Styx Group betwist de vordering gedeeltelijk. Zij voert aan – samengevat – dat er zonder toestemming gebruik is gemaakt van de rekening van Styx Group bij BMN; er zijn maar twee bestuurders gemachtigd voor bestellingen. Geen van deze bestuurders heeft de bestelling geplaatst, goedgekeurd of bevestigd. De betwiste bestellingen zijn geplaatst tijdens de vakantieperiode van de bestuurders en zij kunnen de bestelling onmogelijk hebben geautoriseerd. BMN heeft verzuimd een bevestiging van de bestelling te vragen aan de bestuurders. De betwiste bestellingen hebben geen projectnaam bij Styx Group, wat aangeeft dat ze niet door haar geïnitieerd zijn. Styx Group heeft geen kennis van het betreffende project en/of de betrokken relatie en heeft geen omzet of opbrengsten ontvangen van de betwiste bestelling. De bestelling moet verhaald worden op de onderneming van
[betrokkene 3], de broer van een van de bestuurders van Styx Group.

4.De beoordeling

4.1.
Het gaat in deze zaak om de vraag of Styx Group moet worden veroordeeld de door BMN verzonden facturen voor geleverde materialen aan haar te voldoen. De kantonrechter beantwoordt die vraag bevestigend en legt dit hierna uit.
4.2.
Styx Group betwist de vordering gedeeltelijk en voert – kort gezegd – als verweer dat er diverse materialen, met name Keralit producten, zonder toestemming van de bestuurders van Styx Group zijn gekocht.
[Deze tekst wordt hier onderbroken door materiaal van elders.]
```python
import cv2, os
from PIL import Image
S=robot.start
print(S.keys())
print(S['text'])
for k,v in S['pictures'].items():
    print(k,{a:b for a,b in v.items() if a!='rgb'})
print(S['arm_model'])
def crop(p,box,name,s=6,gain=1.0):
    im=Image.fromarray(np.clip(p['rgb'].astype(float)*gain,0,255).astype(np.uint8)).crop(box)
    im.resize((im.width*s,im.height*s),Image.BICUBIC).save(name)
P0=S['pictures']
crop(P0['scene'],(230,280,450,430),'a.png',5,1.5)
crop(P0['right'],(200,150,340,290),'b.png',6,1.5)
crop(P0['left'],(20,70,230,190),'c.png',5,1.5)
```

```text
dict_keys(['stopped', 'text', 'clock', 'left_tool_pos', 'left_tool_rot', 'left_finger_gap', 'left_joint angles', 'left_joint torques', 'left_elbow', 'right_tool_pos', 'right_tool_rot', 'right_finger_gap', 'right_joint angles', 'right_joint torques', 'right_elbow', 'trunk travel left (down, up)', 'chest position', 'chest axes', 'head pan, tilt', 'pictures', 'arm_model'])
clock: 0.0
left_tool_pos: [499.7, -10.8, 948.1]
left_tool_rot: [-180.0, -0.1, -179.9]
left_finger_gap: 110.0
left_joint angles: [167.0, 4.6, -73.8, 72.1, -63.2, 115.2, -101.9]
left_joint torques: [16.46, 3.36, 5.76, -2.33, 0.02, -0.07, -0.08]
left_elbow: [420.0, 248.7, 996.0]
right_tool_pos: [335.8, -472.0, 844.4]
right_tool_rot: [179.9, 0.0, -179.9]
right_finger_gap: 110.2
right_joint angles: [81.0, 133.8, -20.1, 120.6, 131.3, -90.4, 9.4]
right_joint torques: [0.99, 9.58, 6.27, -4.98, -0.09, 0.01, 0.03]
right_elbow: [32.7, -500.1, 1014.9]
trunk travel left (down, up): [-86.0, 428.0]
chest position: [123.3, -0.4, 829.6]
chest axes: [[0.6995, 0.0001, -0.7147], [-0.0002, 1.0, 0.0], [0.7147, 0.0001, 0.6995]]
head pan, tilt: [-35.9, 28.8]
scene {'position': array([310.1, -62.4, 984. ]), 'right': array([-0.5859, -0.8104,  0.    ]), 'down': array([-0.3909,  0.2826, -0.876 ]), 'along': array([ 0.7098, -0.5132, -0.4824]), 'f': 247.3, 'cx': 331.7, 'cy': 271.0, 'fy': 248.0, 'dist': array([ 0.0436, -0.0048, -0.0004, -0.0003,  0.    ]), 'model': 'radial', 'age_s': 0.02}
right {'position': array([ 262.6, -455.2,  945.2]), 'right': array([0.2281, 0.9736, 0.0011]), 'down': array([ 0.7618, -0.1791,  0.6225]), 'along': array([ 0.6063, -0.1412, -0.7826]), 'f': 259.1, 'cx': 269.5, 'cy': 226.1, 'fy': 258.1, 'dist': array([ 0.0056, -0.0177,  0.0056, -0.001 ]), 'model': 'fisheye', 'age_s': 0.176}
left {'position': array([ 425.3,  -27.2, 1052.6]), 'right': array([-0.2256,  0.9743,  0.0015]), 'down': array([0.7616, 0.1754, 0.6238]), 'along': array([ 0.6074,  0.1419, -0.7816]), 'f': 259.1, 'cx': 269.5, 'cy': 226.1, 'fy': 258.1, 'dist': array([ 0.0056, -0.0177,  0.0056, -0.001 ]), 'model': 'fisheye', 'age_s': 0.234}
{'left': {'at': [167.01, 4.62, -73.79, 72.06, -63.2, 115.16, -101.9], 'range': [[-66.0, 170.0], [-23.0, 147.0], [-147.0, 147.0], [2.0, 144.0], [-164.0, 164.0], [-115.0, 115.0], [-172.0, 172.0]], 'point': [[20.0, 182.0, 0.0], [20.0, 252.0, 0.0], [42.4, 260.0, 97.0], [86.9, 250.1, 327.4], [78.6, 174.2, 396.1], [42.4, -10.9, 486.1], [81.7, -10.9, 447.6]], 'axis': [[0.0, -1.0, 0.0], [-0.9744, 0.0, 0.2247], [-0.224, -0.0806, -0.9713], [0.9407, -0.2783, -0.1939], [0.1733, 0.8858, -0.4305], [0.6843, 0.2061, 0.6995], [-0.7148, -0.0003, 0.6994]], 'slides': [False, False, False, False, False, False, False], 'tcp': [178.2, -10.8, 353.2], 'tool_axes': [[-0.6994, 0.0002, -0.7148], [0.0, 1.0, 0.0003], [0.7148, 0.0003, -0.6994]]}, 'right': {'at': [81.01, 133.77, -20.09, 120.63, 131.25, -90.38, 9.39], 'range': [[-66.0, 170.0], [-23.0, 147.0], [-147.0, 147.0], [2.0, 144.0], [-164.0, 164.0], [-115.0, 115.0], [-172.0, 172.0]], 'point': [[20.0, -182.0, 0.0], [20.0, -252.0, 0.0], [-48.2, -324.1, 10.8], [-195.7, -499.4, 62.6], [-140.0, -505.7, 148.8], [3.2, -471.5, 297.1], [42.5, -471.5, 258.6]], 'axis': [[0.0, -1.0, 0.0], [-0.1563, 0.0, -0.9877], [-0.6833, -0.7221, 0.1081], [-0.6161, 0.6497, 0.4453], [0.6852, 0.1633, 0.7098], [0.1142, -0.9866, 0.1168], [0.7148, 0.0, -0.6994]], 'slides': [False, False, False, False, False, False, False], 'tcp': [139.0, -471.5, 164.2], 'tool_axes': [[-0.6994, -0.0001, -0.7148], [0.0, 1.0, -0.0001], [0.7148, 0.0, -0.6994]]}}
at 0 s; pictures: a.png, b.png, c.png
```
Styx Group heeft geen order geplaatst voor de betreffende materialen en BMN mocht er niet van uitgaan dat de broer van [betrokkene 1], [betrokkene 3], namens haar de bouwmaterialen op rekening mocht bestellen, aldus Styx Group.
4.3.
Niet in geschil is dat [betrokkene 3] de betreffende materialen heeft besteld en dat hij niet vertegenwoordigingsbevoegd was om een rechtshandeling in naam van Styx Group te verrichten. BMN stelt echter dat zij, gelet op alle feiten en omstandigheden, er gerechtvaardigd op mocht vertrouwen dat de bestelling namens Styx Group werd gedaan c.q. voor haar rekening zou kunnen worden gebracht.
4.4.
De kantonrechter neemt als uitgangspunt dat tussen partijen een overeenkomst tot stand kan komen in het geval van schijn van vertegenwoordigingsbevoegdheid die aan Styx Group kan worden toegerekend. [1] Voor toerekening van schijn van vertegenwoordigings-bevoegdheid aan de vertegenwoordigde (Styx Group) kan plaats zijn als de wederpartij (BMN) daarop gerechtvaardigd heeft vertrouwd op grond van feiten en omstandigheden die voor risico komen van Styx Group en waaruit naar verkeersopvattingen zodanige schijn van vertegenwoordigingsbevoegdheid kan worden afgeleid. Van zodanige feiten en omstandigheden kan ook sprake zijn ingeval van een niet-doen, waaronder het laten voortbestaan van een bepaalde situatie. [2] Het voormelde risicobeginsel gaat echter niet zo ver dat voor toepassing daarvan ook ruimte is in gevallen waarin het tegenover de wederpartij gewekte vertrouwen uitsluitend is gebaseerd op verklaringen en gedragingen van de onbevoegd handelende persoon ([betrokkene 3]). Er zullen mede feiten en omstandigheden moeten worden vastgesteld die Styx Group betreffen en die rechtvaardigen dat deze partij in haar verhouding tot BMN het risico van onbevoegde vertegenwoordiging draagt. [3]
4.5.
BMN heeft naar het oordeel van de kantonrechter voldoende toegelicht en onderbouwd dat zij, als gevolg van de schijn die door Styx Group is gewekt, er gerechtvaardigd op mocht vertrouwen dat [betrokkene 3] Styx Group mocht vertegenwoordigen. Zij heeft daartoe gesteld dat de e-mail met het verzoek om een offerte afkomstig is van het e-mailadres [e-mailadres 1] en dat de door [betrokkene 3] verzonden e-mails cc gestuurd zijn naar [e-mailadres 2], het e-mailadres dat Styx Group gebruikt voor haar bestellingen. Doordat Styx Group op geen enkele wijze heeft gereageerd en/of geprotesteerd tegen de offerte, de order- en een opdrachtbevestiging mocht BMN erop vertrouwen dat
[betrokkene 3] een overeenkomst mocht sluiten met Styx Group. Styx Group heeft niet geprotesteerd toen zij de betwiste factuur ontving en heeft zich pas in maart 2023, toen het incassobureau de zaak had opgepakt, op het standpunt gesteld dat zij niet gehouden is de factuur te voldoen.
4.6.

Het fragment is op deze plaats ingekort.